IMF Chief Warns Global Economic Crisis ‘Far From Over’

The International Monetary Fund (IMF) has just recently approved for the Nigerian government, the sum of US$3.4 billion in emergency financial assistance in an effort to take advantage of the Rapid Financing Instrument to support the authorities’ efforts in addressing the severe economic impact of the COVID-19 shock and the sharp fall in oil prices. This was revealed in a publication on the organization’s official website, dated 28th April, 2020. The Nigerian government just confirmed receipt of the sum as at yesterday, 6th May, 2020.

To the uninitiated, this is cheering news and would easily provide the Nigerian State with the much needed assistance in providing a buffer for the Small and Micro Enterprise sector of the economy, which experts agree is the main driver of the GDP of any modern economy.

However, this development is nothing exiting to anyone who has followed the trajectory of the actual utilization of such monetary interventions in the past, under the guise of addressing economic or any other crisis that ails the Nigerian people.
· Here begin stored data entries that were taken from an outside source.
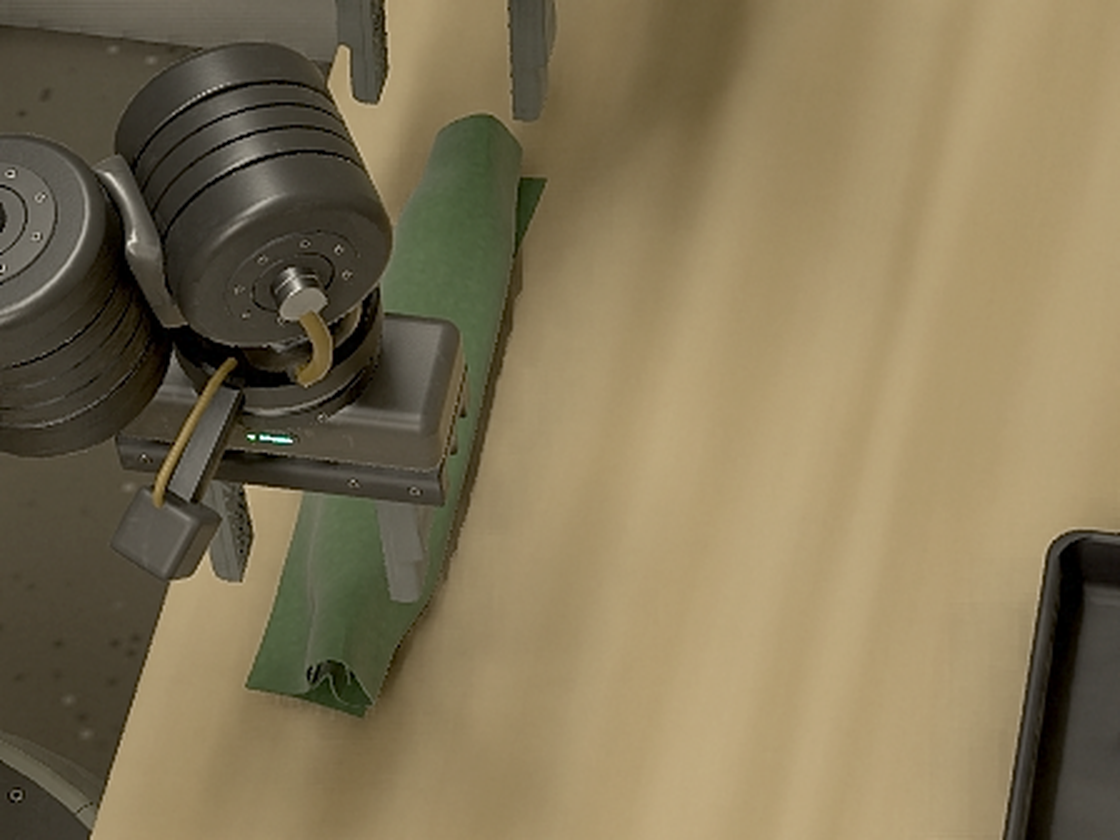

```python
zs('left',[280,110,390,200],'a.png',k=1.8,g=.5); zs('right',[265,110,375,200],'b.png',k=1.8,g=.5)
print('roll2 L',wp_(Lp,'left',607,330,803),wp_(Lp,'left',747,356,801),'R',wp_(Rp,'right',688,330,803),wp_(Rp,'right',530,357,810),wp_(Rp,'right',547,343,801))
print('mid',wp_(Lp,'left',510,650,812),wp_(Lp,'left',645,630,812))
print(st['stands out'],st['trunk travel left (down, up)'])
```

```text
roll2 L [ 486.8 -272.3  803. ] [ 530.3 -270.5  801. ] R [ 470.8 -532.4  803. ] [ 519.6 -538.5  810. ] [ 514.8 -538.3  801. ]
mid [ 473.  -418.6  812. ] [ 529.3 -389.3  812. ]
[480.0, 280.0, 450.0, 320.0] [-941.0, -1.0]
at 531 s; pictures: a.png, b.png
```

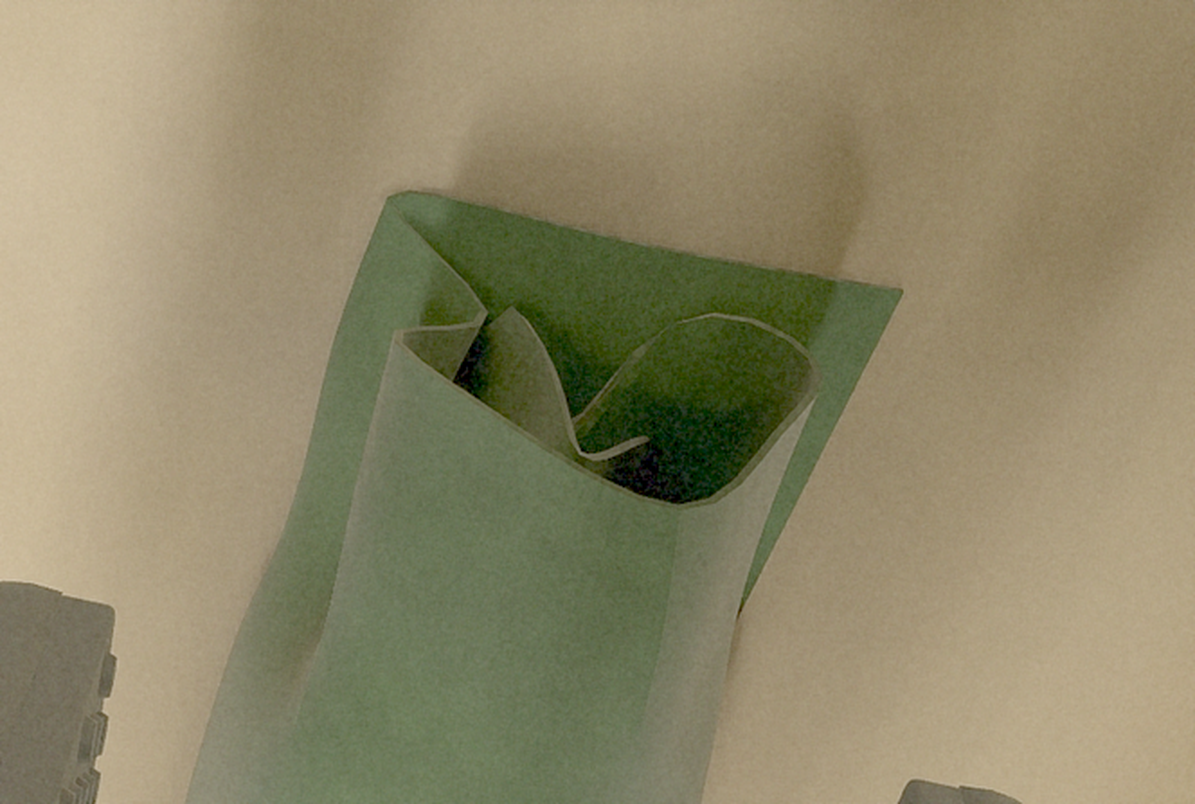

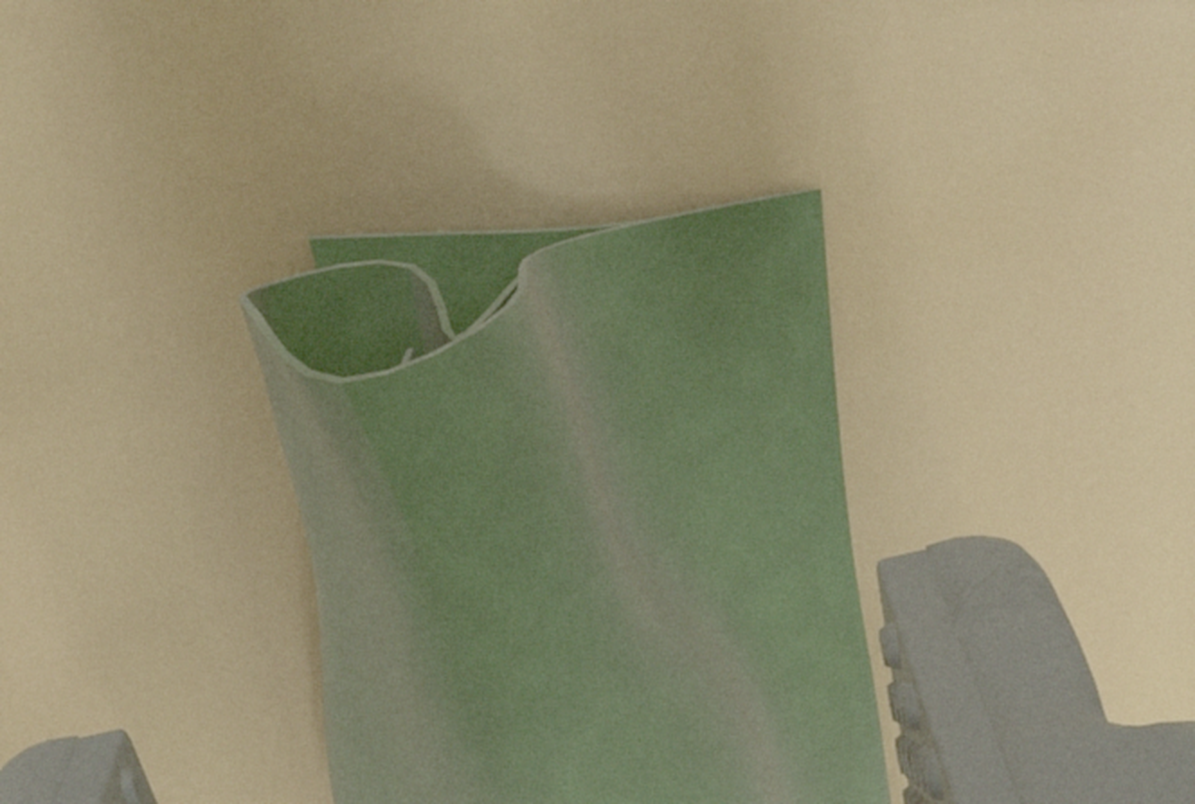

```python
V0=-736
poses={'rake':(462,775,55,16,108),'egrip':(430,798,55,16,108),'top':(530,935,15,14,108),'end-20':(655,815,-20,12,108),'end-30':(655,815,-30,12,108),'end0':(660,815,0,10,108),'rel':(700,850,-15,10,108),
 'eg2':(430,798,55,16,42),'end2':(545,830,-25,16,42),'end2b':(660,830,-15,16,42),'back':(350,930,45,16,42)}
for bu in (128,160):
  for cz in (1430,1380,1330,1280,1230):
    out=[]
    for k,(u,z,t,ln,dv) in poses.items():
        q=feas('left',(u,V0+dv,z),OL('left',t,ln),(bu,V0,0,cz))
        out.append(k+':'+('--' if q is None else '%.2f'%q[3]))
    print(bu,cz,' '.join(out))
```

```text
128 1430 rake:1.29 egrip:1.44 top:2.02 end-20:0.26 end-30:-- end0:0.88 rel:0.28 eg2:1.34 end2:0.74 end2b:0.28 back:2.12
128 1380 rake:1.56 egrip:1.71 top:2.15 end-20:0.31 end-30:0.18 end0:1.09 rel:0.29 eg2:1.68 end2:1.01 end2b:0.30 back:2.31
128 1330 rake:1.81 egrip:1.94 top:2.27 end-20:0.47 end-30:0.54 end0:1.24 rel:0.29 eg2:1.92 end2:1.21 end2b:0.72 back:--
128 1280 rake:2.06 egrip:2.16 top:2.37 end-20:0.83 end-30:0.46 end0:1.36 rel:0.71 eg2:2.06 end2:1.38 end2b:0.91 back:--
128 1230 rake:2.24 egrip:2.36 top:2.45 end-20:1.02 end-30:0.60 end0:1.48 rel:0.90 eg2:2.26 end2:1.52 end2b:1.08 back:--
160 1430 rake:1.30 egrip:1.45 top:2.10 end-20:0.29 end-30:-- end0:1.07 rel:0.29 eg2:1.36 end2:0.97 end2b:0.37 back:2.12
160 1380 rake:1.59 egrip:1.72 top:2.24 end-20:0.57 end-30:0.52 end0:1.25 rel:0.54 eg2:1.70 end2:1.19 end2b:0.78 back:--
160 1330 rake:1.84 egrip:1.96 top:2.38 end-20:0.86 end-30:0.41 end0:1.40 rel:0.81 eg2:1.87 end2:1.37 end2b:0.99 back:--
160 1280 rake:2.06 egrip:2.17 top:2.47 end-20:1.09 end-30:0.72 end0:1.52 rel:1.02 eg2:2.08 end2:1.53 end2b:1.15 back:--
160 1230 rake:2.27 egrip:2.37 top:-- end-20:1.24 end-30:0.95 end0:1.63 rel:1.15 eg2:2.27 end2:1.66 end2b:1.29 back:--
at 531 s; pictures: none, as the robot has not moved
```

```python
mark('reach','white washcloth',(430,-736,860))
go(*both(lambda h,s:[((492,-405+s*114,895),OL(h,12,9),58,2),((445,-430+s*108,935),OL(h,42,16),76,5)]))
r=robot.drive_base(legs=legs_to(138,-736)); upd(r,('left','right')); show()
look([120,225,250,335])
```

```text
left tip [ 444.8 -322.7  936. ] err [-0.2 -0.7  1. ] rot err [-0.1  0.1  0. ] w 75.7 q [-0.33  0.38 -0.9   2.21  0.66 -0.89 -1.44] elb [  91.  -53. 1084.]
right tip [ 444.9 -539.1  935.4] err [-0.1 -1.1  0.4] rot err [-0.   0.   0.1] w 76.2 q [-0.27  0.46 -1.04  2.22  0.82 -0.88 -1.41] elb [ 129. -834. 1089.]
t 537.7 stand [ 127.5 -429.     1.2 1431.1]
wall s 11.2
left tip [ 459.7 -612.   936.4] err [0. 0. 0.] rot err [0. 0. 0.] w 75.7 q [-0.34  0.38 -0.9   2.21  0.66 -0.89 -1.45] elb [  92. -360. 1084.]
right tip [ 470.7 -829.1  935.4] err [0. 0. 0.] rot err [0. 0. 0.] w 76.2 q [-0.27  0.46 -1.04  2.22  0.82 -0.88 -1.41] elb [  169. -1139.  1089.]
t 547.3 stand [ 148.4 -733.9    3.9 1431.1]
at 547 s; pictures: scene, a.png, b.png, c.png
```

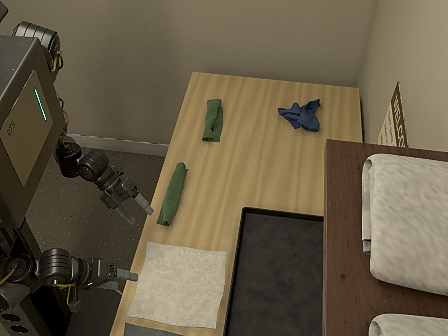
For starters, it is instructive to point out that whatever is presented in the media as indices of a vibrant Nigerian economy, either in the past or present are nothing but a hoax. The Nigerian society has no economy beyond the crooked system of rents collection, manned by organized gang of opportunists, with pretentious claims to being officials of State! Nigeria has no real data to capture the actual size of the transactions that go on in the country, particularly the informal and semi-formal sectors of the economy.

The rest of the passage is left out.